La felicidad es un dios despreciable. ¿Se puede descansar
acaso de la muerte de alguien? ¿Nadie nos salvará de
la palabra? Es la senda del pensamiento ser avalancha
de imágenes provocadas por frases concatenadas
extrínsecamente mezcladas en un absurdo tal que nos
parece un orden consecuente. De ahí que los sistemas
se conviertan en verdades a partir de otras verdades,
¡por dios!

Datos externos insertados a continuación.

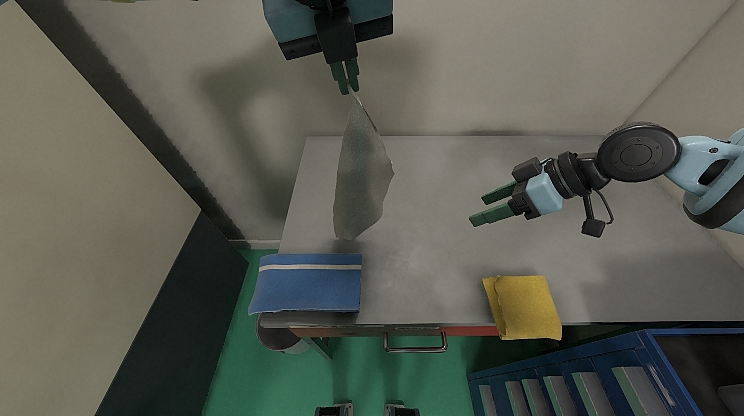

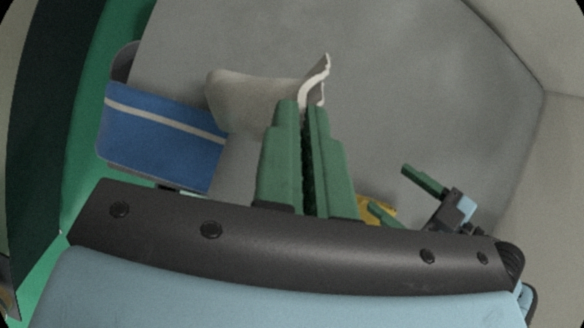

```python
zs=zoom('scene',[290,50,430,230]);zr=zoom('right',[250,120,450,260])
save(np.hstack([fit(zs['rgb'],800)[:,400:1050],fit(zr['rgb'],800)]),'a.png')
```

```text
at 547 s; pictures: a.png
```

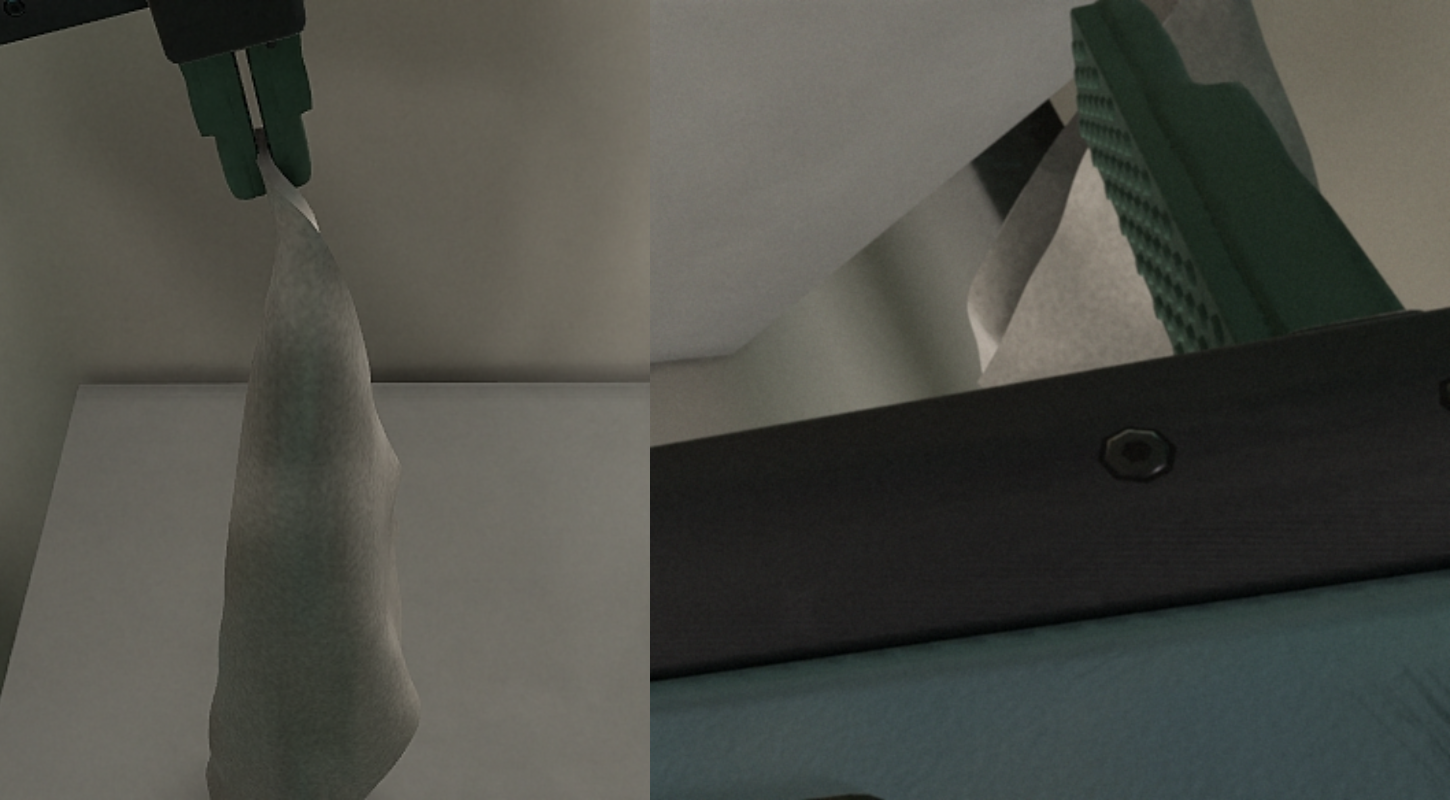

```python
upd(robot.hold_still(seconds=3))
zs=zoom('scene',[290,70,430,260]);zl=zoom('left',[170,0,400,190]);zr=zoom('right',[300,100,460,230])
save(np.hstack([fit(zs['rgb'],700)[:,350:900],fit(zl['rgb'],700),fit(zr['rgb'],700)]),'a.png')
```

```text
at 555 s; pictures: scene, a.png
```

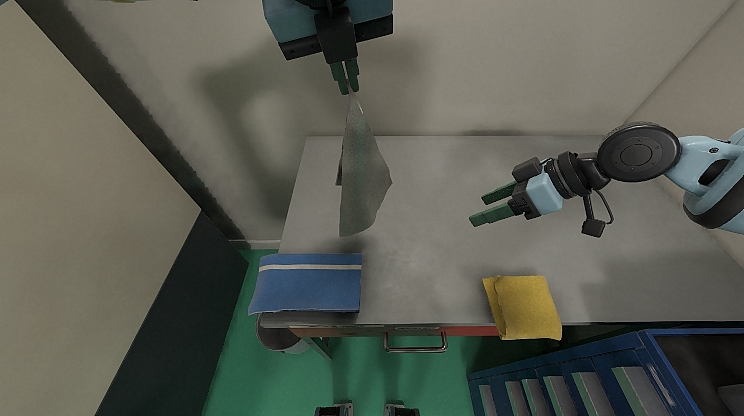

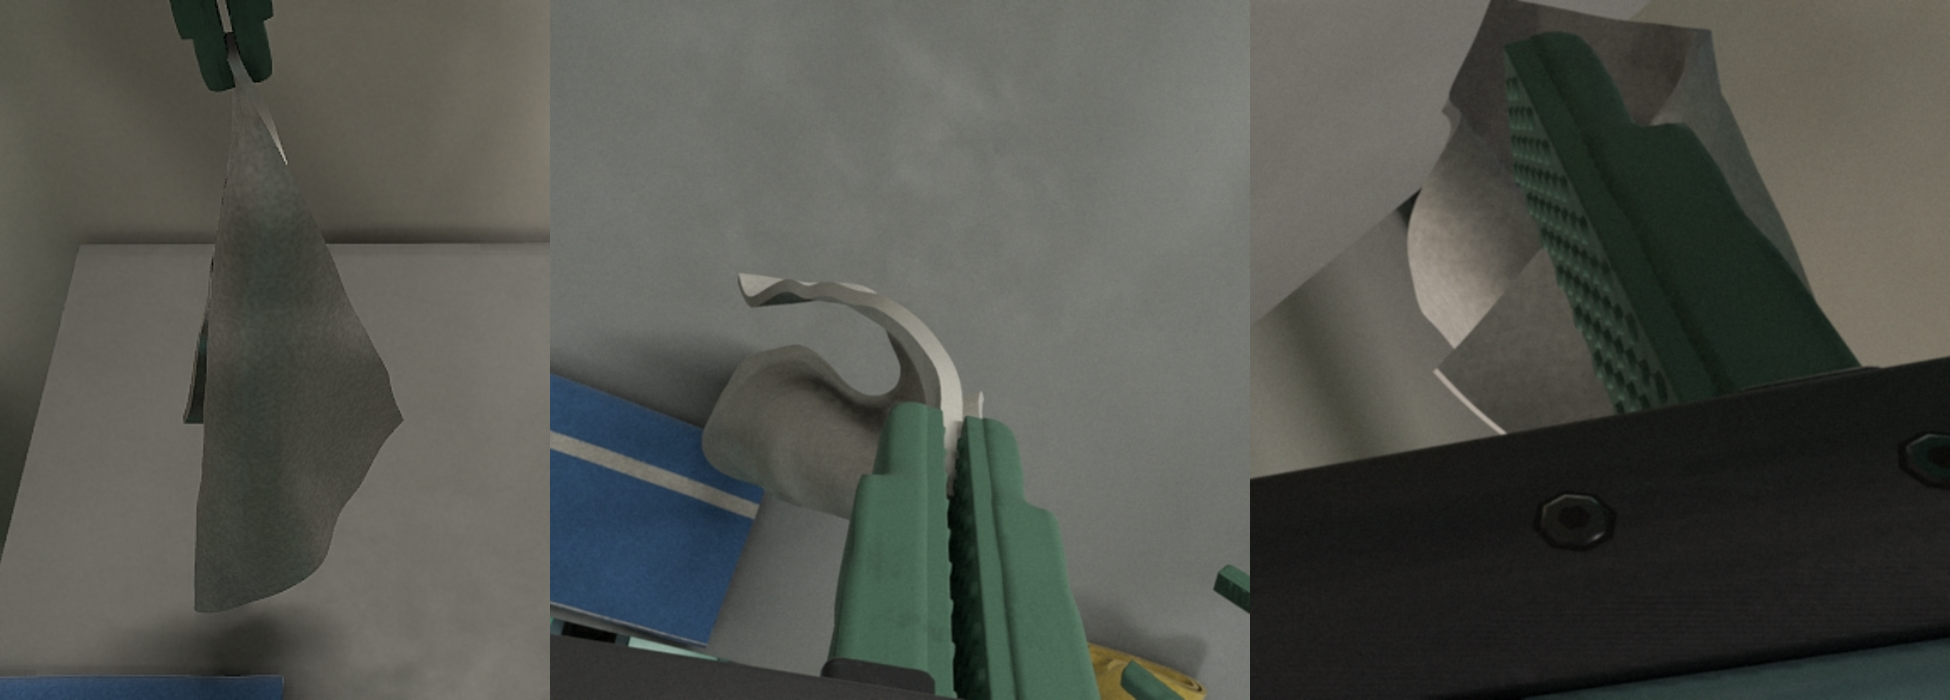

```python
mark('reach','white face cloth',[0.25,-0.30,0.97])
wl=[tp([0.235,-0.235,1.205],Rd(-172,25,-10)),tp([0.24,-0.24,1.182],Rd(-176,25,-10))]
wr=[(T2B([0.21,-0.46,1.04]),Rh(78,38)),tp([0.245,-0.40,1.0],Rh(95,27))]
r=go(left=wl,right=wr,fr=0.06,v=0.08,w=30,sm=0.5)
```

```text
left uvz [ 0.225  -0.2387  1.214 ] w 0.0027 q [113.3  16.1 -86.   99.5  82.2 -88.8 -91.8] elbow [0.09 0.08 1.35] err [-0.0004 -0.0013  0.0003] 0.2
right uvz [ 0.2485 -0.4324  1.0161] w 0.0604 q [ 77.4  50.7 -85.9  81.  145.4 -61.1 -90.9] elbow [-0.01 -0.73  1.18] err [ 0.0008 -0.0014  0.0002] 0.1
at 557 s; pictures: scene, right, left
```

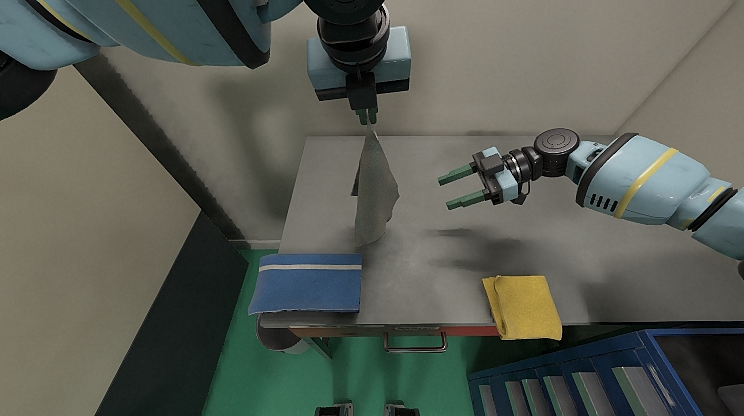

Es el ridículo ser o no ser de La Voz. ¿Dónde
estoy dejando ahora mi historia?... Debemos destruir
el orden impuesto por el viejo discurso. Organicemos
a los pueblos de tal manera que podamos realizar una
limpia de palabras. ¡Fuera las viejas estructuras! Ahora
sí, destruyamos la gramática.
¡UNO DOS UNO DOS UNO DOS,
UUUUUUNN! La Voz marchará hasta lograr su metamorfosis
para introducirse en el nuevo rumbo de la humanidad. Por lo
pronto, revisemos el discurso que se repartió Europa y el
mundo. Alguien planeó la guerra para poder canalizarlos.
¡UNO DOS UNO DOS UNO DOS UNO!... La marcha
de La Voz sin sus palabras, convertida en paradoja. Podría
disfrazarse de silogismo con otro enunciado cualquiera.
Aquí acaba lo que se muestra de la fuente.